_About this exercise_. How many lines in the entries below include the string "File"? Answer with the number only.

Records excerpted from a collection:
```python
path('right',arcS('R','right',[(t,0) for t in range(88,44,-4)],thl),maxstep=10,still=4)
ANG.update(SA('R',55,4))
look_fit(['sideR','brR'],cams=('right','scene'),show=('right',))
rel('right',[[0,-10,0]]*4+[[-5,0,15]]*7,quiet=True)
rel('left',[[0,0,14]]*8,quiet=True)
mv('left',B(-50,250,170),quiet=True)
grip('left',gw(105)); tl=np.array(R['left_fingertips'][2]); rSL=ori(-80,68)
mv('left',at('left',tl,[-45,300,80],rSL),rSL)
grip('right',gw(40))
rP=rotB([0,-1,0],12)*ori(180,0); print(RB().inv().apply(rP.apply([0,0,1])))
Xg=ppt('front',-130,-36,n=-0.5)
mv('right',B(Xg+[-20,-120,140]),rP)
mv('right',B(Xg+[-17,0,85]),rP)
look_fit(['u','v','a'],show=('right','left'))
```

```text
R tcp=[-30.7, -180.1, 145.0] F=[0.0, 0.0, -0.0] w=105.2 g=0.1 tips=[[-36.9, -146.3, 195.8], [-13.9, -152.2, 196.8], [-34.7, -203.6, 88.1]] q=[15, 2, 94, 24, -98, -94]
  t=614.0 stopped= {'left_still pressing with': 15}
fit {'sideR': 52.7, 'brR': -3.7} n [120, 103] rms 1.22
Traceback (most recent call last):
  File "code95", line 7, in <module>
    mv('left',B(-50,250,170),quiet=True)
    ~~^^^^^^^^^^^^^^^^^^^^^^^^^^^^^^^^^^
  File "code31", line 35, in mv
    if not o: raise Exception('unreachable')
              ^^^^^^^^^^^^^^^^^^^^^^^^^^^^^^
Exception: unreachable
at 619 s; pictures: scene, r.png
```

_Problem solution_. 2